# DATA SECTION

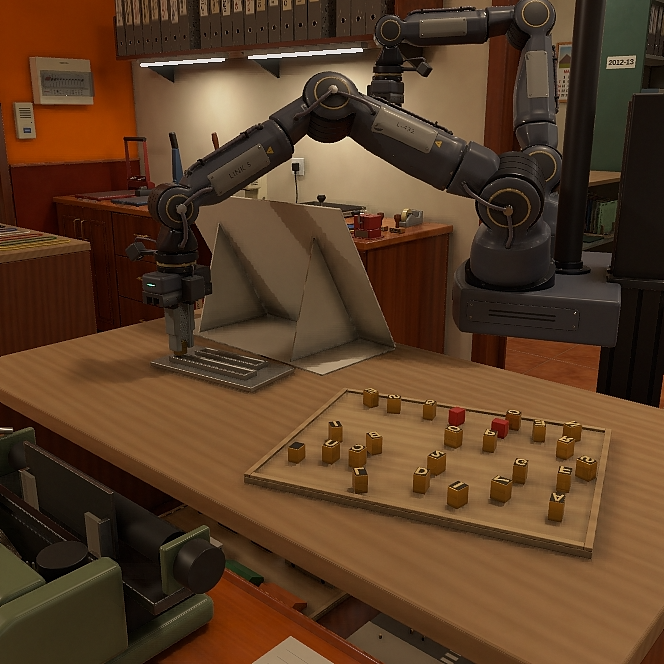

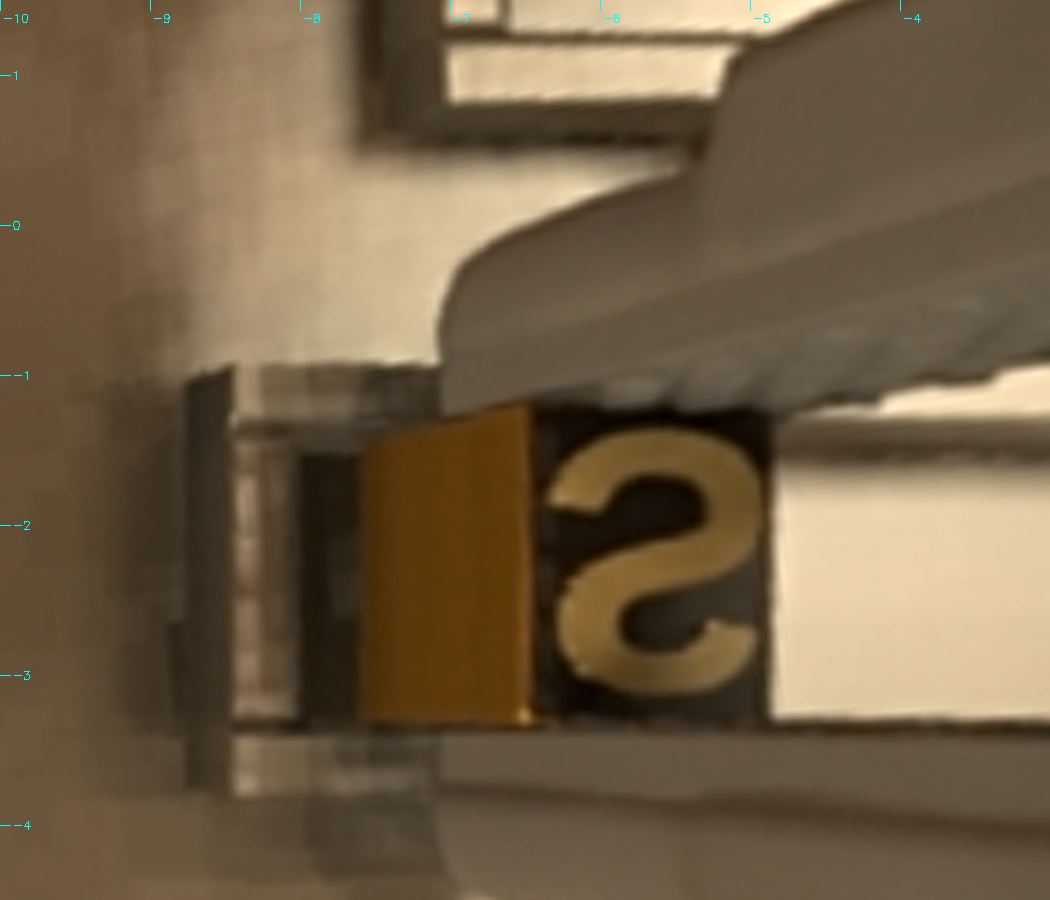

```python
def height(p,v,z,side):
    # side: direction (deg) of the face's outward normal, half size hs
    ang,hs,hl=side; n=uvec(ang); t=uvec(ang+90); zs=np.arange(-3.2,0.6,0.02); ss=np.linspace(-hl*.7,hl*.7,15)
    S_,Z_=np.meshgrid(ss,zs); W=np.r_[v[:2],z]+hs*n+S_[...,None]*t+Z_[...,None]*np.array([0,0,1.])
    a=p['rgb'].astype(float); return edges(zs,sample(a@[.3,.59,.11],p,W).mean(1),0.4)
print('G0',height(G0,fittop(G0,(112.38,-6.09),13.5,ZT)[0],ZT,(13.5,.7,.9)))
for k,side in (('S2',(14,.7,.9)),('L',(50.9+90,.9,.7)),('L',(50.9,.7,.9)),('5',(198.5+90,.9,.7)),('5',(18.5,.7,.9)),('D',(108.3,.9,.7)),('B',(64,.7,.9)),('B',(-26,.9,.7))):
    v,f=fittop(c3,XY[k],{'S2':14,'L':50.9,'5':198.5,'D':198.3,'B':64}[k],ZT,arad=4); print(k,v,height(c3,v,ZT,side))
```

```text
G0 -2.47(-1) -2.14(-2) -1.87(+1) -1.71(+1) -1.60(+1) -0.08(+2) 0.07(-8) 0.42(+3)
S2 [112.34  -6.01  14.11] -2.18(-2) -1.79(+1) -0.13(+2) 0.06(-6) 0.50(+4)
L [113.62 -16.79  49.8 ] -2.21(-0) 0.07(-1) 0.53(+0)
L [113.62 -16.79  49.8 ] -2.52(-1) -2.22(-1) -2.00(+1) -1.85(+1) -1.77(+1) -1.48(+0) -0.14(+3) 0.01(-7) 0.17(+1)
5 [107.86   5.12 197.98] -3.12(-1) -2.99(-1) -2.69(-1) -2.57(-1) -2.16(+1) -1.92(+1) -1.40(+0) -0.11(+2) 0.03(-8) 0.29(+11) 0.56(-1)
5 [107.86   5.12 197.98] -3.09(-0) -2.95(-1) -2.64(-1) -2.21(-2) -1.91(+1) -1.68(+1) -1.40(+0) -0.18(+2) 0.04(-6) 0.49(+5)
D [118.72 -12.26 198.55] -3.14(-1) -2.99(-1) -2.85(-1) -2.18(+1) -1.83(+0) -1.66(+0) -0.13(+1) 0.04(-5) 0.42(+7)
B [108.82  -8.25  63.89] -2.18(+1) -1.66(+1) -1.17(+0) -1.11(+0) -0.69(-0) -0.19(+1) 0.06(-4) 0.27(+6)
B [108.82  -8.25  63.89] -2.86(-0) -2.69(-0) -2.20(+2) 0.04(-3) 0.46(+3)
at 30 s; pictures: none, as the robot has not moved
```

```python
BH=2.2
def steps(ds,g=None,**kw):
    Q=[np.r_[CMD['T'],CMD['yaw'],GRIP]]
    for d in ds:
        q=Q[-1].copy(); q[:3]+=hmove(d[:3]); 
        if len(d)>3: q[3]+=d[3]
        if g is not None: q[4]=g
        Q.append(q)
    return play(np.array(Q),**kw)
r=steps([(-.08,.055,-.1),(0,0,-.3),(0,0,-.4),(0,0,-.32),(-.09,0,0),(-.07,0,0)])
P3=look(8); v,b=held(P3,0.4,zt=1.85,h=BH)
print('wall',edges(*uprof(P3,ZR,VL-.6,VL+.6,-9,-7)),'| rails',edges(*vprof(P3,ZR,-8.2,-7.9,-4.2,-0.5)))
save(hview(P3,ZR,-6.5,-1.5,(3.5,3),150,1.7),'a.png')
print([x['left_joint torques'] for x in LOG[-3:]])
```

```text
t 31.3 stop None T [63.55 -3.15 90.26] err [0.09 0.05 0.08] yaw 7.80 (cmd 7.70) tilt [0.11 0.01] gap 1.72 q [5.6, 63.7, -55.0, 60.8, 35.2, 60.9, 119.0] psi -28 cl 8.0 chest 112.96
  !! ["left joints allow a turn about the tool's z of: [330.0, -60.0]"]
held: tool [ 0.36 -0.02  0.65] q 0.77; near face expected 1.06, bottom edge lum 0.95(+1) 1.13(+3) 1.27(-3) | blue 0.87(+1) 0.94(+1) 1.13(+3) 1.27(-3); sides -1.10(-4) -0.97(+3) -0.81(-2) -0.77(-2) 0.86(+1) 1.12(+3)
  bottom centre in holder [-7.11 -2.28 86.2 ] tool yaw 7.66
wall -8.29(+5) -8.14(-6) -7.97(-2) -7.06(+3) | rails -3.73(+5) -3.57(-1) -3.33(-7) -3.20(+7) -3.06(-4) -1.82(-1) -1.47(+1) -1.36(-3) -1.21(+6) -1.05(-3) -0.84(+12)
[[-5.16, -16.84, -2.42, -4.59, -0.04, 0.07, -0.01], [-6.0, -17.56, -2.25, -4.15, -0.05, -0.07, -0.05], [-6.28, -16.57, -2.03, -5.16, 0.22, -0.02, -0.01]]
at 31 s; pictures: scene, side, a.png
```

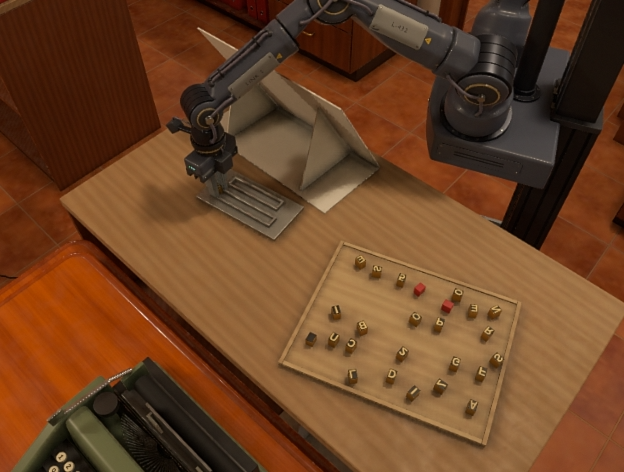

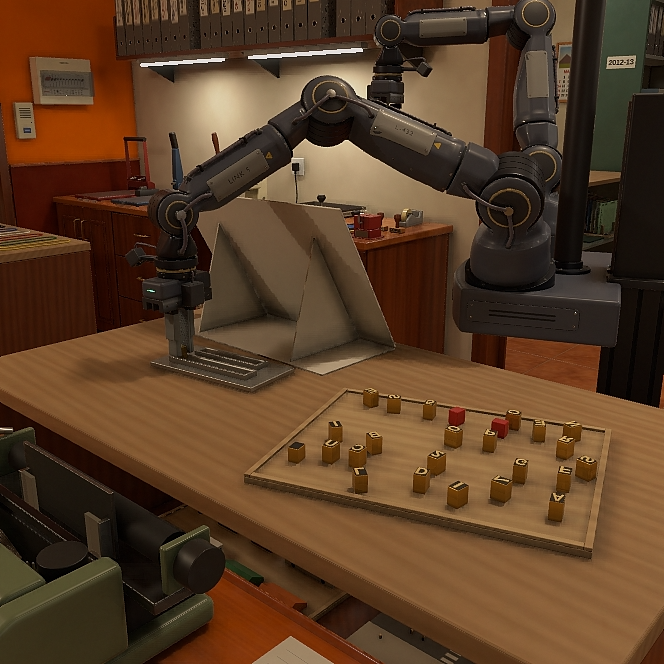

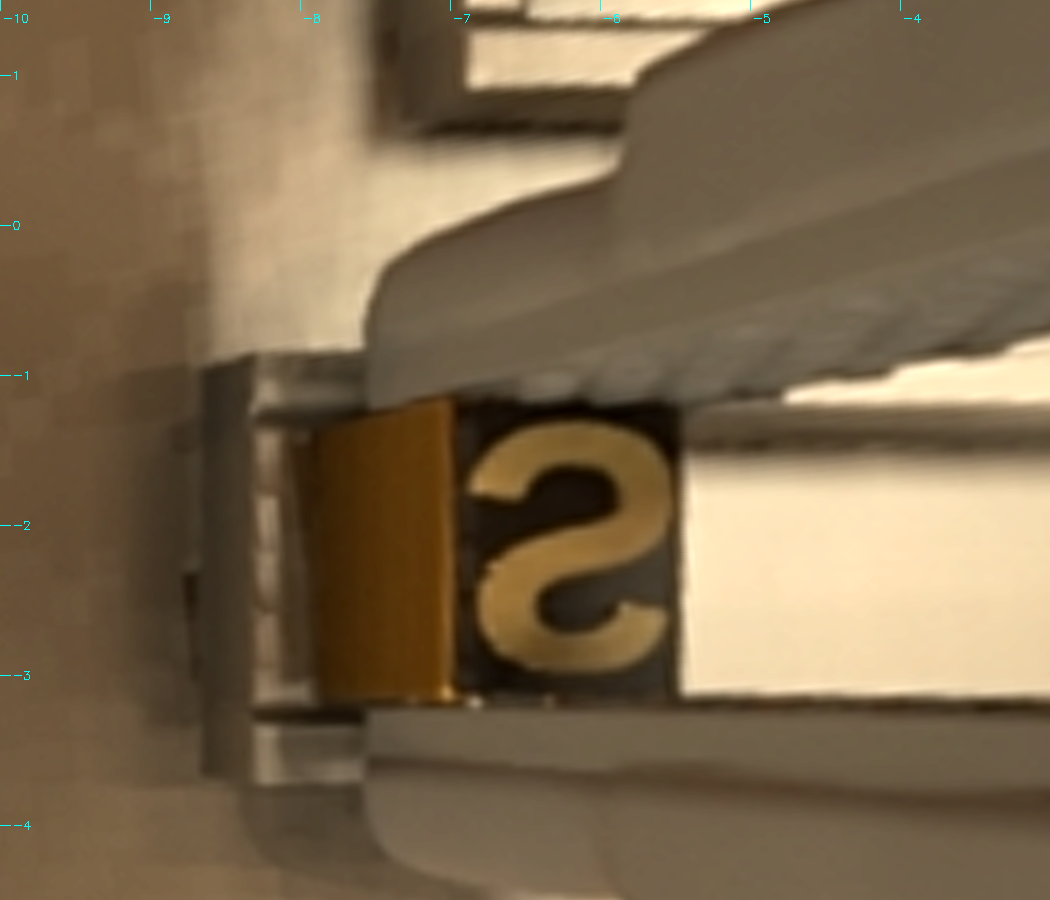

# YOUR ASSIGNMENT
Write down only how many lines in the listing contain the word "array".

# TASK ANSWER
2